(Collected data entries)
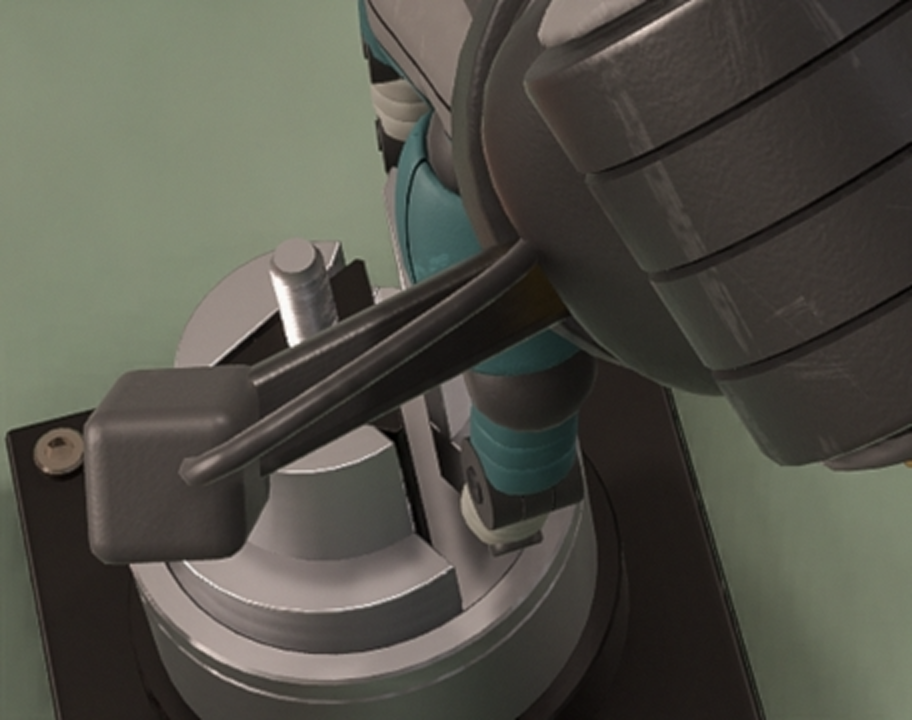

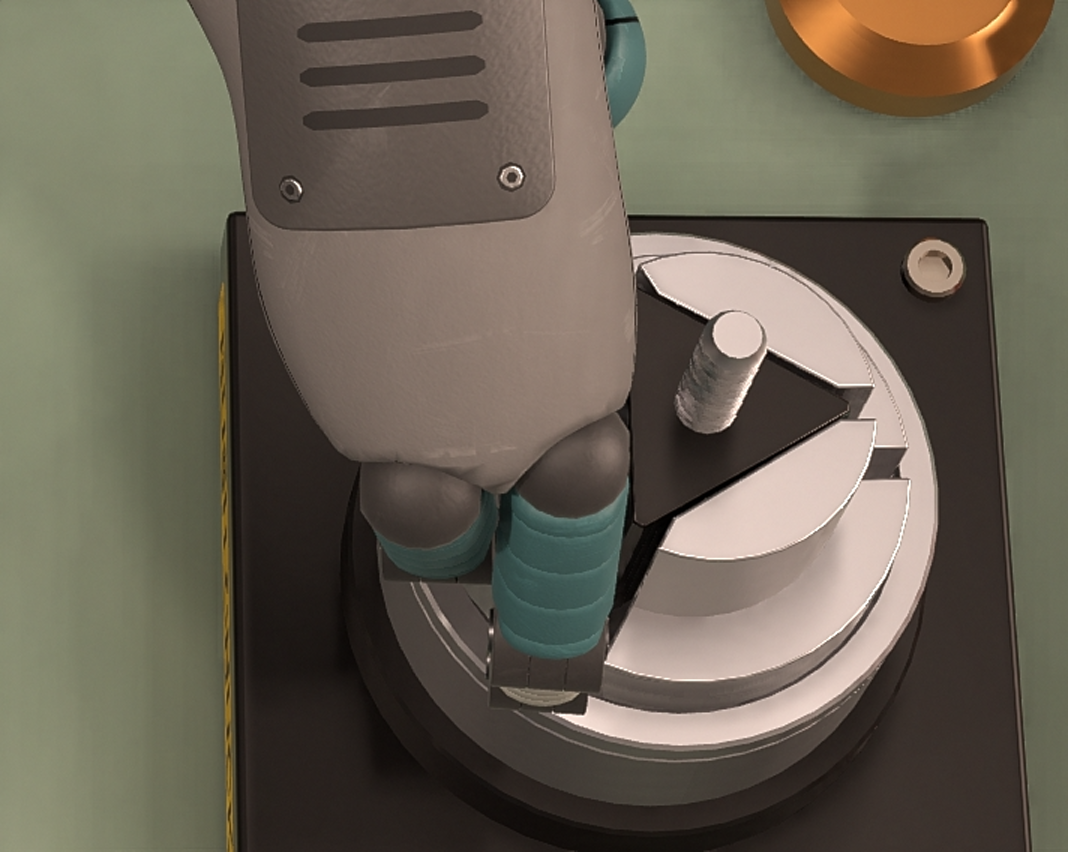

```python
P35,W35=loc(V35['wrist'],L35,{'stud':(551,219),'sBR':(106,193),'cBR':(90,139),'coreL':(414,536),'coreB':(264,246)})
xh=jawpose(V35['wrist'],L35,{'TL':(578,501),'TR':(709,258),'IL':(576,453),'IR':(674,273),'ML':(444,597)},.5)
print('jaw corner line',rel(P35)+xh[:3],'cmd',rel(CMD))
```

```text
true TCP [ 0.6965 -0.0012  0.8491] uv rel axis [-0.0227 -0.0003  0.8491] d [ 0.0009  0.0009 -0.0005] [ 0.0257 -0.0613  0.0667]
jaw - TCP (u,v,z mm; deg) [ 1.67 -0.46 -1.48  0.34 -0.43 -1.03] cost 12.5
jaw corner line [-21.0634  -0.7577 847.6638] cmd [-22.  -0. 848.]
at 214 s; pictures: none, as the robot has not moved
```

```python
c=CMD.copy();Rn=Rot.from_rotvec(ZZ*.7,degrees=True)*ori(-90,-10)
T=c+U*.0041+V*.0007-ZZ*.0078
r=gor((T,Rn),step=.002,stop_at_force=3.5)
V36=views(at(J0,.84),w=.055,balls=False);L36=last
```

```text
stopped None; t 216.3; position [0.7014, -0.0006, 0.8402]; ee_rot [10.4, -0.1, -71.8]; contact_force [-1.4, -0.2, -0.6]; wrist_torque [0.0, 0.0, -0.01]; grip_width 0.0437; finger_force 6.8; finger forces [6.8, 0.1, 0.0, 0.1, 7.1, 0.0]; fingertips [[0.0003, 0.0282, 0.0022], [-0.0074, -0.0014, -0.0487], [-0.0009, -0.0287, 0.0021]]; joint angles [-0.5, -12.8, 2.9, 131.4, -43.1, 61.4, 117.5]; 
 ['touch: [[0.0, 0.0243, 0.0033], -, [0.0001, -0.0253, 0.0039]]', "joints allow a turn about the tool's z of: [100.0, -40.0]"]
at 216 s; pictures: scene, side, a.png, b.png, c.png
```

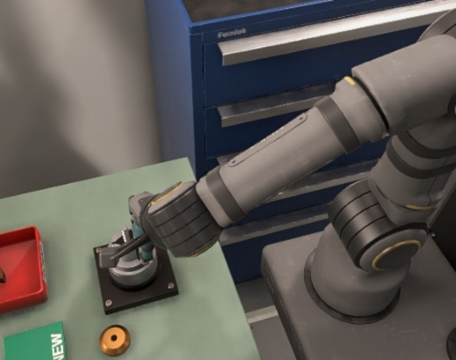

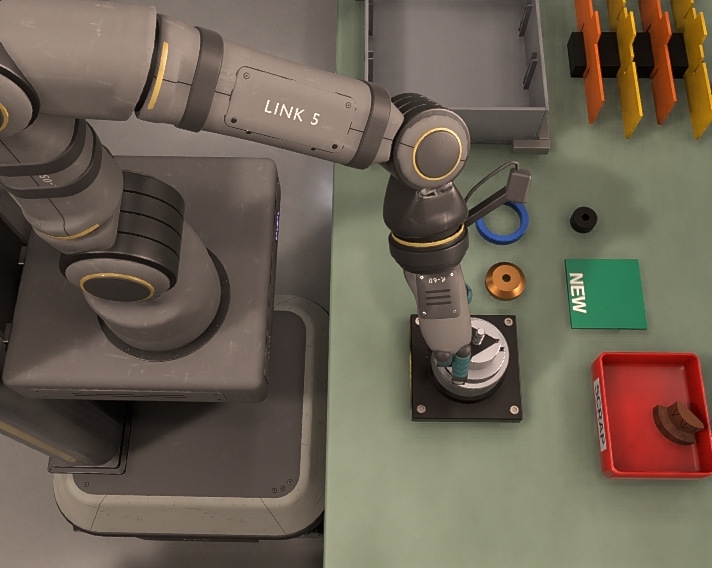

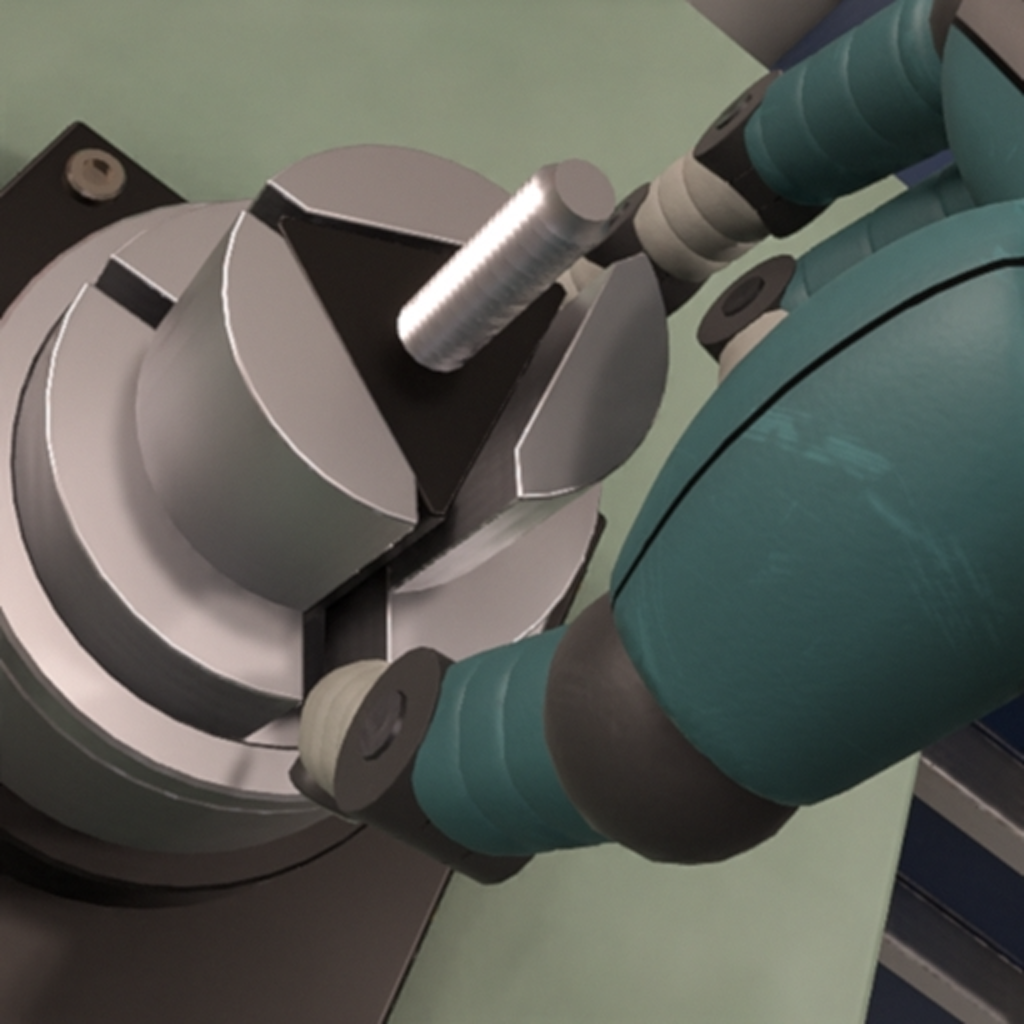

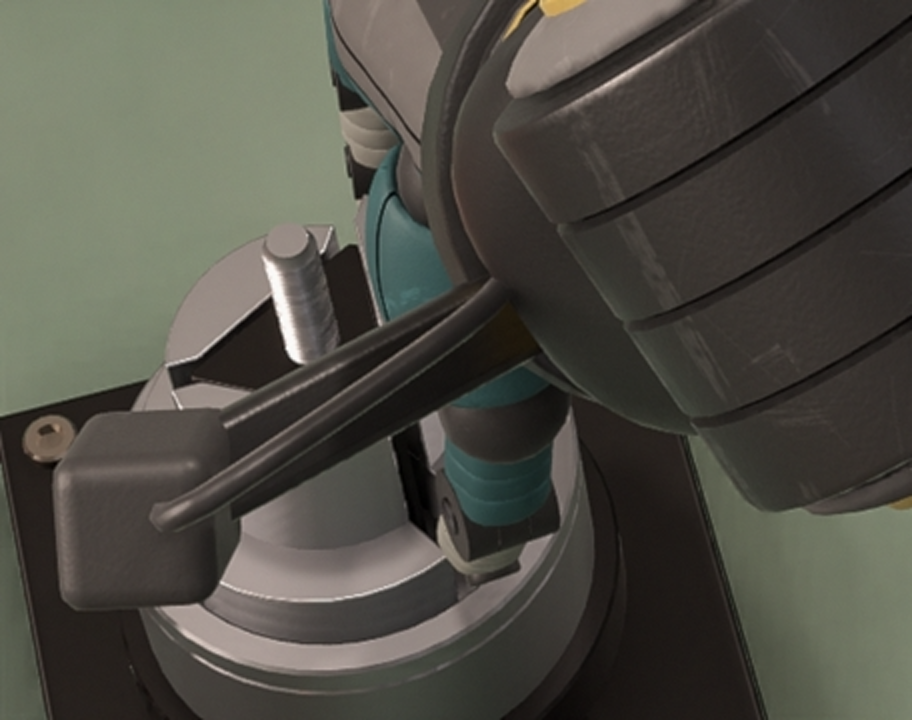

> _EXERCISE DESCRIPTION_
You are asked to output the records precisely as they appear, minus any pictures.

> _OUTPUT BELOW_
```python
P35,W35=loc(V35['wrist'],L35,{'stud':(551,219),'sBR':(106,193),'cBR':(90,139),'coreL':(414,536),'coreB':(264,246)})
xh=jawpose(V35['wrist'],L35,{'TL':(578,501),'TR':(709,258),'IL':(576,453),'IR':(674,273),'ML':(444,597)},.5)
print('jaw corner line',rel(P35)+xh[:3],'cmd',rel(CMD))
```

```text
true TCP [ 0.6965 -0.0012  0.8491] uv rel axis [-0.0227 -0.0003  0.8491] d [ 0.0009  0.0009 -0.0005] [ 0.0257 -0.0613  0.0667]
jaw - TCP (u,v,z mm; deg) [ 1.67 -0.46 -1.48  0.34 -0.43 -1.03] cost 12.5
jaw corner line [-21.0634  -0.7577 847.6638] cmd [-22.  -0. 848.]
at 214 s; pictures: none, as the robot has not moved
```

```python
c=CMD.copy();Rn=Rot.from_rotvec(ZZ*.7,degrees=True)*ori(-90,-10)
T=c+U*.0041+V*.0007-ZZ*.0078
r=gor((T,Rn),step=.002,stop_at_force=3.5)
V36=views(at(J0,.84),w=.055,balls=False);L36=last
```

```text
stopped None; t 216.3; position [0.7014, -0.0006, 0.8402]; ee_rot [10.4, -0.1, -71.8]; contact_force [-1.4, -0.2, -0.6]; wrist_torque [0.0, 0.0, -0.01]; grip_width 0.0437; finger_force 6.8; finger forces [6.8, 0.1, 0.0, 0.1, 7.1, 0.0]; fingertips [[0.0003, 0.0282, 0.0022], [-0.0074, -0.0014, -0.0487], [-0.0009, -0.0287, 0.0021]]; joint angles [-0.5, -12.8, 2.9, 131.4, -43.1, 61.4, 117.5]; 
 ['touch: [[0.0, 0.0243, 0.0033], -, [0.0001, -0.0253, 0.0039]]', "joints allow a turn about the tool's z of: [100.0, -40.0]"]
at 216 s; pictures: scene, side, a.png, b.png, c.png
```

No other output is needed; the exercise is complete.